A few months ago I posted a blog about Grady. I wondered where he was since I had not seen him in over a year. Then about a month ago I saw him “working” on a new street corner. Grady, you see, is homeless.
This week, I drove through that intersection around lunchtime hoping to find Grady. Sure enough he was on his corner holding a sign that read, “Even 25 cents will help.”
I drove up to the corner, rolled down my window and called out to Grady. When he recognized me, he came over to my truck. I asked him if he had eaten yet. When he replied that no he hadn’t. I asked him if he wanted to go grab a bite or did he want to keep working his corner.
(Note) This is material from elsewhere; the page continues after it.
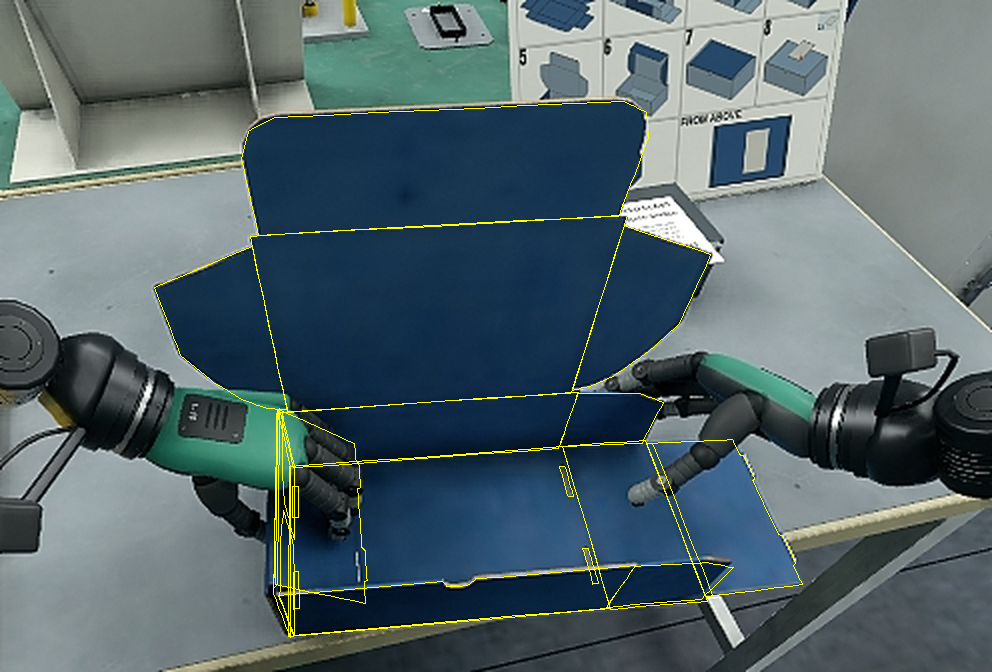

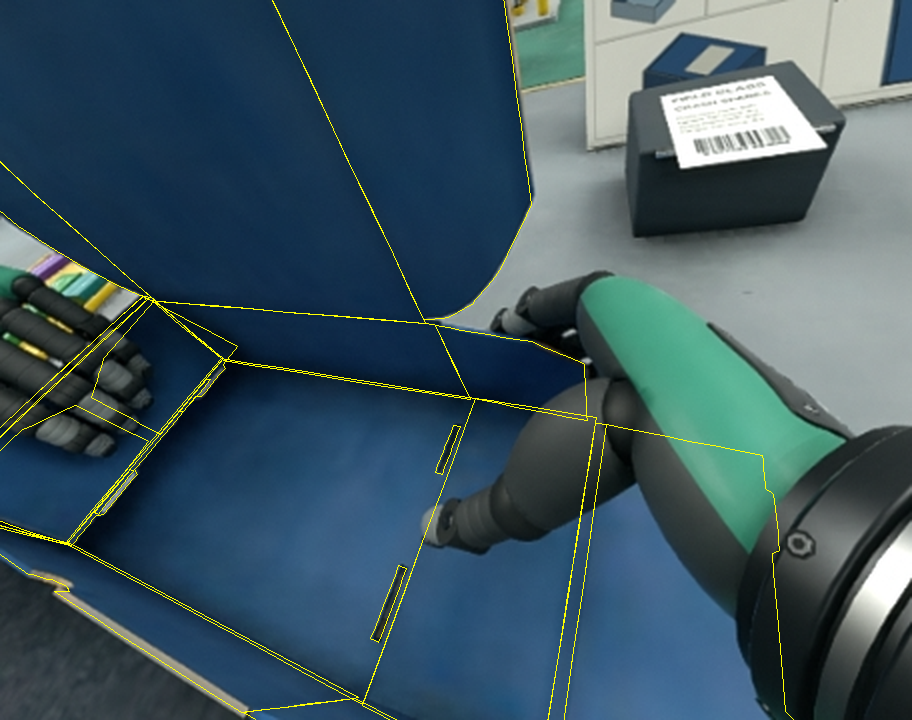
I didn’t know if he would want to go get lunch or not since he views his time on the corner asking for money as work. Also, him leaving meant that someone else most likely would take his place on the corner. And they did.
He said grabbing some lunch sounded good, so he ran back to get his backpack and drink. I pulled up to the light which turned green. By the time Grady got in my truck it had turned red. Thankfully no one behind me seemed to mind.
He picked the place to eat. We went in the restaurant, picked a table and sat down for lunch.
Since we hadn’t talked in about two years, we spent time catching up with each other.
I told him about our journey of fostering and adopting our son. He told me about the places he had lived over the past couple of years. We also talked about the occasional part-time work he gets.
He also told me about some of his friends on the street, like Old Man Johnny and Whiskey Mike. He explained why he had moved corners.
He also told me that he had a son die when he was a young man.
It was the kind of conversation friends have.
I made this statement in the blog I wrote a few months ago about Grady:
His biggest need was friendship. Grady was lonely. He always had time to sit and talk. I learned about his past. I learned why he was living on the streets. I found out about a friend who let him shower once a week at his apartment. He told me about his ex-wife and extended family. I listened a lot.Whatever Happened to Grady?
I don’t know about you, but when ever I see a homeless person on a street corner, I fight stereotypical judgements. I figure they are lazy, struggle with addictions and mental illness, and not very trustworthy.
All that might be true. However, I know people who are not homeless that have the same issues. Not a reason to not befriend a person that lives on the streets.
I also struggle with the thought, “I can’t help everyone!”
Do you have those thoughts?
I feel the same way about orphan care. I feel that way about all the homeless people I see.
I finally decided to simply love one at a time. I know I can be Grady’s friend. Just like any other friend I have.
We can go to lunch and catch up with each other. I can lend him a hand when he really needs it. I can get to know what he likes and dislikes. I can pray for him.
We can sharpen one another. Yep. He has already done that for me.
How do you respond when you see a homeless person? Do you have a story to share about befriending someone who lives on the street?